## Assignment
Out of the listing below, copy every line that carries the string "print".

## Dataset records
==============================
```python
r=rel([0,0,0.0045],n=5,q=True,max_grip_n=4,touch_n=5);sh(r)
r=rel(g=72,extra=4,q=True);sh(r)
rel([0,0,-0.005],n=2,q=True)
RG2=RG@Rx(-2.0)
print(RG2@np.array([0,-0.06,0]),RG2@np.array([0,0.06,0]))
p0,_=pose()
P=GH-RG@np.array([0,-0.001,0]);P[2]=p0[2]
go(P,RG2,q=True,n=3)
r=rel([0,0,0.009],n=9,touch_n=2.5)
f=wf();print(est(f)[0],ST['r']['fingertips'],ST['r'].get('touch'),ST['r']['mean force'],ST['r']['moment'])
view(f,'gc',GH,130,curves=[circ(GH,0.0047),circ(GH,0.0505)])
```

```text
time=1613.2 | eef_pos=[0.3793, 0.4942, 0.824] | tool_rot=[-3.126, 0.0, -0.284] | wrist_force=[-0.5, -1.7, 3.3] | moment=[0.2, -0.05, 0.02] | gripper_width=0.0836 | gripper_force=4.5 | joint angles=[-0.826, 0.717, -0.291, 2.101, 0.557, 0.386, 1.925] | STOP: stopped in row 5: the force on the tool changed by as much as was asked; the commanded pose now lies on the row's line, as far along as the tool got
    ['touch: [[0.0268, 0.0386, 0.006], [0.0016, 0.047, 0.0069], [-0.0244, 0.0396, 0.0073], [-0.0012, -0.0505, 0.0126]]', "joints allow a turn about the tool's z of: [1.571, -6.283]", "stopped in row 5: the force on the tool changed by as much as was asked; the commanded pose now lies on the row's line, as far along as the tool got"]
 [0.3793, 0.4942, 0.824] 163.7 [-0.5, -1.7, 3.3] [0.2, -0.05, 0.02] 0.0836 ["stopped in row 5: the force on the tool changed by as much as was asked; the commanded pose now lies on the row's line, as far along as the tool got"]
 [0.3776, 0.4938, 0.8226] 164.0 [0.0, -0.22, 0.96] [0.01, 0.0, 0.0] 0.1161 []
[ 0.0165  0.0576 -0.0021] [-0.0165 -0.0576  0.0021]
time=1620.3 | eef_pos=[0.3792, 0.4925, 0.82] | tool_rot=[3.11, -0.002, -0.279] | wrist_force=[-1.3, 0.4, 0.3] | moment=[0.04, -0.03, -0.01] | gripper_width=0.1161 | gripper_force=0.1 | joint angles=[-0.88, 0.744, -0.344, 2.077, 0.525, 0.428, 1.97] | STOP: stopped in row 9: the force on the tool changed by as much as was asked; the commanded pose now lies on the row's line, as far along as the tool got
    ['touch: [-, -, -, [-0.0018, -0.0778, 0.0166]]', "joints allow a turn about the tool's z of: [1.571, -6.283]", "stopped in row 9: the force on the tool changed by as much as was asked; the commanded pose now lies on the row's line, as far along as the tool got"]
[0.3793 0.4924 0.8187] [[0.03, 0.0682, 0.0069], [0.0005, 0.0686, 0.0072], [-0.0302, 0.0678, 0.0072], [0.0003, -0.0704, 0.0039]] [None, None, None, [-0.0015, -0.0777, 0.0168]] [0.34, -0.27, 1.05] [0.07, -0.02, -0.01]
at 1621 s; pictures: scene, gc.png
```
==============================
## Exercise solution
print(RG2@np.array([0,-0.06,0]),RG2@np.array([0,0.06,0]))
f=wf();print(est(f)[0],ST['r']['fingertips'],ST['r'].get('touch'),ST['r']['mean force'],ST['r']['moment'])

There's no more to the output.